И он смело поставил ногу на грудь герцога. Волна ужаса, страха, возмущения прокатилась по залу.
– Остерегитесь, сударь! – коснулся плеча Амбруаза Парэ герцог де Невер. – Остерегитесь! Если вы ошибетесь, я не отвечаю за вас перед друзьями и слугами герцога.
Амбруаз обернулся и грустно улыбнулся.
– Вы рискуете головой! – крикнул кто-то из зала.
Тогда Амбруаз Парэ горестно и торжественно произнес:
– Да будет так!
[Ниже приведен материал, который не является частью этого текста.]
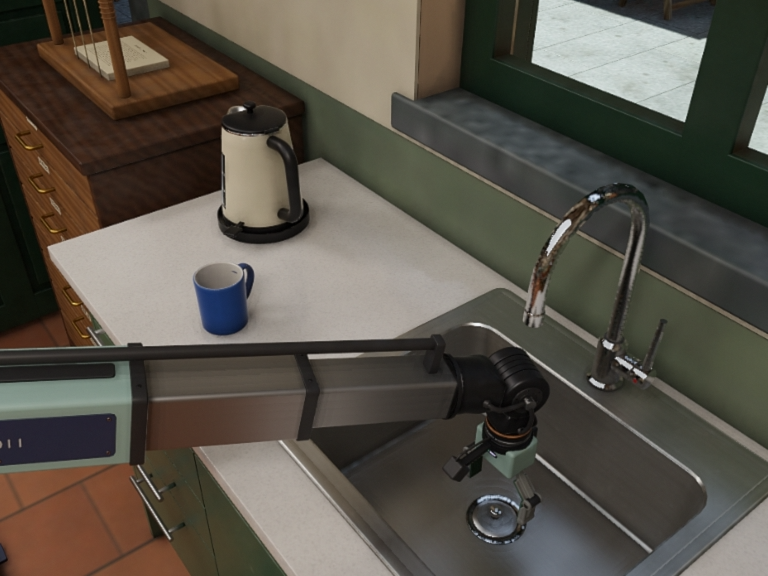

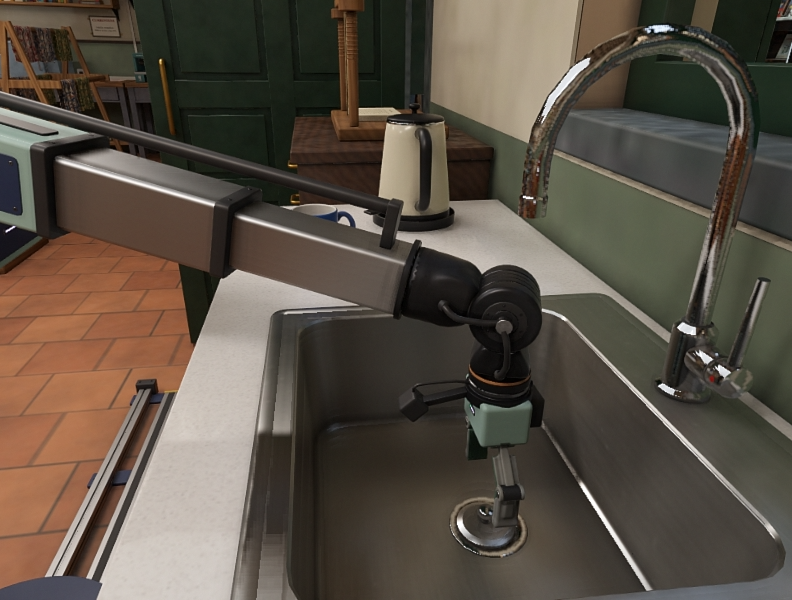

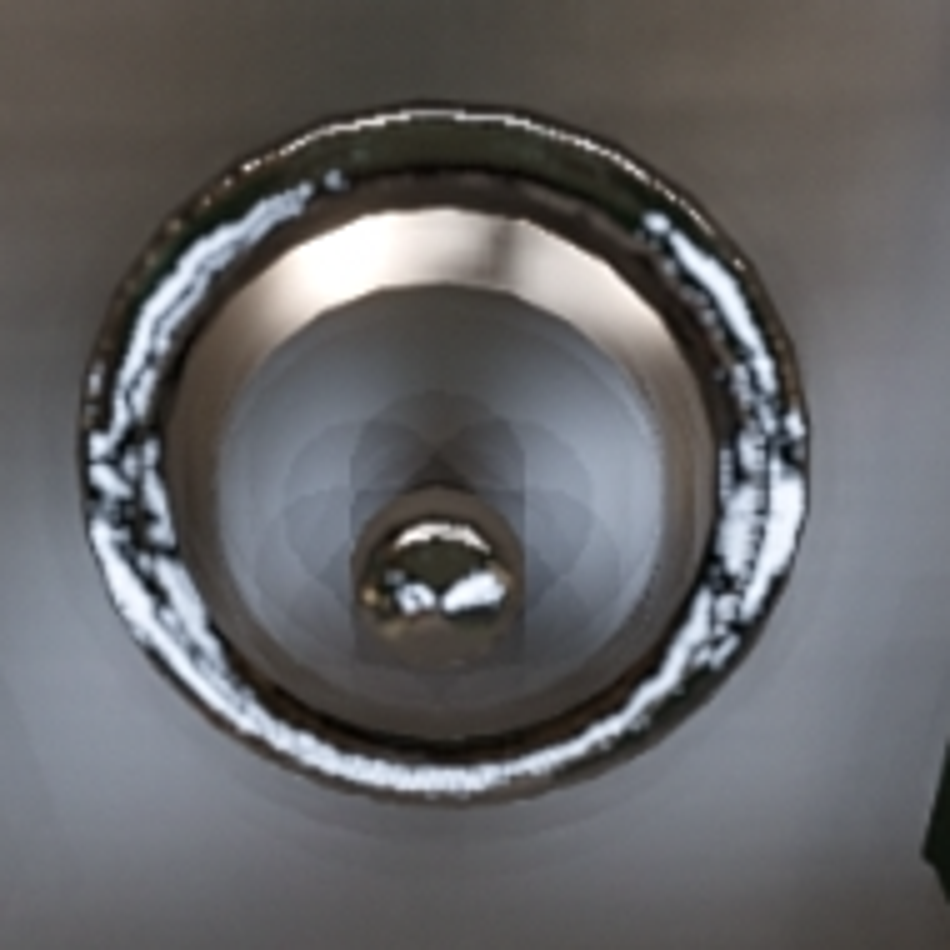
Я рискну своей головой за попытку спасти вот эту!.. Но уж теперь, – добавил он с загоревшимся взором, – пусть мне никто не мешает!
Все отошли в сторону, невольно преклоняясь перед силой духа новоявленного гения.
В напряженной тишине слышалось только прерывистое дыхание взволнованных зрителей.
Амбруаз, упершись коленом в грудь герцога, наклонился над ним, осторожно взялся за наконечник копья и начал медленно, а потом все сильней и сильней расшатывать его. Герцог содрогнулся от невыносимой боли. Крупные капли пота выступили на лбу. Амбруаз Парэ на секунду остановился, но тут же принялся за прерванную работу.
Через минуту, показавшуюся вечностью, наконечник был извлечен из раны. Амбруаз Парэ отбросил его прочь и наклонился над зияющей раной. Когда он поднялся, лицо его светилось восторгом. И в это мгновение, словно осознав только сейчас всю важность свершившегося, он пал на колени, простер руки к небу, и слеза радости медленно скатилась по его щеке.
Никто не проронил ни слова, все ждали, что он скажет. Наконец прозвучал его торжественный, взволнованный голос:
– Теперь я могу ручаться за жизнь герцога де Гиза!
И действительно, час спустя к герцогу вернулось сознание и даже речь…
Амбруаз Парэ заканчивал перевязку, а Габриэль стоял у кровати, куда перенесли славного пациента.
– Итак, Габриэль, – говорил герцог, – я вам обязан не только взятием Кале, но и самой жизнью, ибо вы чуть ли не силой заставили пропустить ко мне мэтра Парэ!
– Да, ваша светлость, – подтвердил Амбруаз, – если бы не виконт д’Эксмес, мне бы не добраться до вас.
– Вы оба меня спасли!
– Поменьше говорите, ваша светлость, – прервал его врач.
– Молчу, молчу. Лишь один вопрос.
– Какой, ваша светлость?
– Как вы полагаете, мэтр Парэ, отразятся ли на моем здоровье последствия этой ужасной раны.
– Ни в какой мере. Единственное, что сохранится, – это шрам, царапина, метка!
– Шрам, – вскричал герцог, – и только-то? Шрам всегда к лицу солдату. Пусть меня так и зовут Меченым, я ничего не имею против. Меченый – это прекрасно звучит!
Всем известно, что и современники, и потомки согласились с герцогом де Гизом, и он вошел в историю под именем Меченый.
XXIV. Непредвиденная развязка
Теперь перенесемся в столовую семейства Пекуа, куда Жан велел перенести Мартен-Герра. 7 января вечером Амбруаз Парэ с присущей ему удачливостью произвел бедному оруженосцу ампутацию, которую признал необходимой. Итак, зыбкая надежда сменилась уверенностью, что Мартен-Герр, хоть и искалеченный, останется в живых.
Трудно описать раскаяние или, вернее, угрызения совести Пьера Пекуа, когда он узнал от Жана правду. Человек суровый и честный, он не мог себе простить свою ужасную ошибку. Теперь он чуть ли не умолял Мартена располагать всем, что у него было. Вполне понятно, что Мартен-Герр и без этих ненужных просьб простил и даже оправдал незадачливого оружейника.